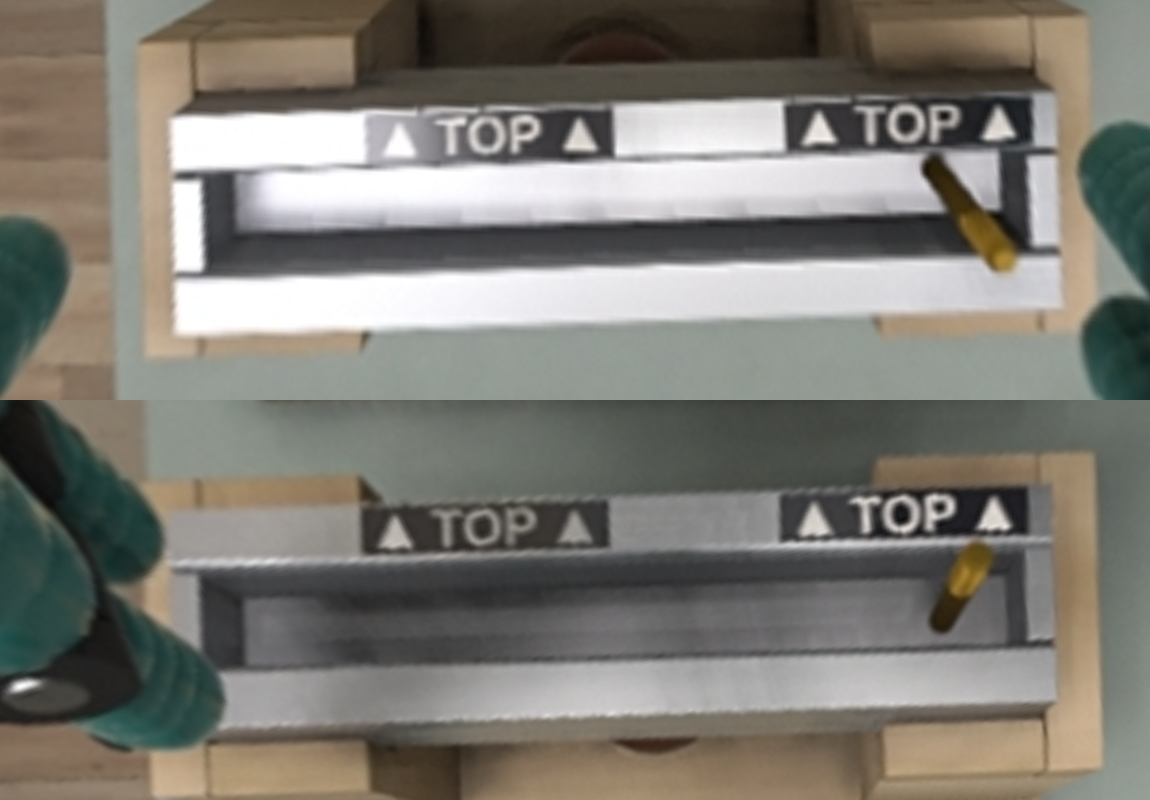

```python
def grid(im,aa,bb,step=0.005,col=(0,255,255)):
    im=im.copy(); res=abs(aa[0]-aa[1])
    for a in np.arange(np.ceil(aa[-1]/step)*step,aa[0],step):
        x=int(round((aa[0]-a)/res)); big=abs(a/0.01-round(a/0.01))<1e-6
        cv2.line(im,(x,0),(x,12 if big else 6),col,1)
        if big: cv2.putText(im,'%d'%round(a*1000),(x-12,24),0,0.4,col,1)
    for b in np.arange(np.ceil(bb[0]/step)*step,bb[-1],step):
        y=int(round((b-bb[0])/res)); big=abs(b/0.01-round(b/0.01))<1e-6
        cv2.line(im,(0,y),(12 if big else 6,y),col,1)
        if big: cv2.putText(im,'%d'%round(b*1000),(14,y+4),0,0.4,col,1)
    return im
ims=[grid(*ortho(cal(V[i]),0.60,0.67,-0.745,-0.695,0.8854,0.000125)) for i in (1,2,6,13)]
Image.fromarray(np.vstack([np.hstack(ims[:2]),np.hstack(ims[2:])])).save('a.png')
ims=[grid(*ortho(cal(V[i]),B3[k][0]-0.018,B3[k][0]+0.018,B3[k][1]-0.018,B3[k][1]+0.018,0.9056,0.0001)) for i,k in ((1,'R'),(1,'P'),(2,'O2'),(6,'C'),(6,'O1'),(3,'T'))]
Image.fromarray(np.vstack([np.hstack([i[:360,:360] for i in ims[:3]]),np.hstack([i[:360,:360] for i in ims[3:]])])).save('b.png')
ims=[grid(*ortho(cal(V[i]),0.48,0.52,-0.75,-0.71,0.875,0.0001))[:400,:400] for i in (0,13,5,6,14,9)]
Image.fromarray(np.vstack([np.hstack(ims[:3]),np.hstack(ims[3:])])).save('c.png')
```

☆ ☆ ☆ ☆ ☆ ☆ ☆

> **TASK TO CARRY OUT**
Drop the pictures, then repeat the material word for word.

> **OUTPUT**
```python
def grid(im,aa,bb,step=0.005,col=(0,255,255)):
    im=im.copy(); res=abs(aa[0]-aa[1])
    for a in np.arange(np.ceil(aa[-1]/step)*step,aa[0],step):
        x=int(round((aa[0]-a)/res)); big=abs(a/0.01-round(a/0.01))<1e-6
        cv2.line(im,(x,0),(x,12 if big else 6),col,1)
        if big: cv2.putText(im,'%d'%round(a*1000),(x-12,24),0,0.4,col,1)
    for b in np.arange(np.ceil(bb[0]/step)*step,bb[-1],step):
        y=int(round((b-bb[0])/res)); big=abs(b/0.01-round(b/0.01))<1e-6
        cv2.line(im,(0,y),(12 if big else 6,y),col,1)
        if big: cv2.putText(im,'%d'%round(b*1000),(14,y+4),0,0.4,col,1)
    return im
ims=[grid(*ortho(cal(V[i]),0.60,0.67,-0.745,-0.695,0.8854,0.000125)) for i in (1,2,6,13)]
Image.fromarray(np.vstack([np.hstack(ims[:2]),np.hstack(ims[2:])])).save('a.png')
ims=[grid(*ortho(cal(V[i]),B3[k][0]-0.018,B3[k][0]+0.018,B3[k][1]-0.018,B3[k][1]+0.018,0.9056,0.0001)) for i,k in ((1,'R'),(1,'P'),(2,'O2'),(6,'C'),(6,'O1'),(3,'T'))]
Image.fromarray(np.vstack([np.hstack([i[:360,:360] for i in ims[:3]]),np.hstack([i[:360,:360] for i in ims[3:]])])).save('b.png')
ims=[grid(*ortho(cal(V[i]),0.48,0.52,-0.75,-0.71,0.875,0.0001))[:400,:400] for i in (0,13,5,6,14,9)]
Image.fromarray(np.vstack([np.hstack(ims[:3]),np.hstack(ims[3:])])).save('c.png')
```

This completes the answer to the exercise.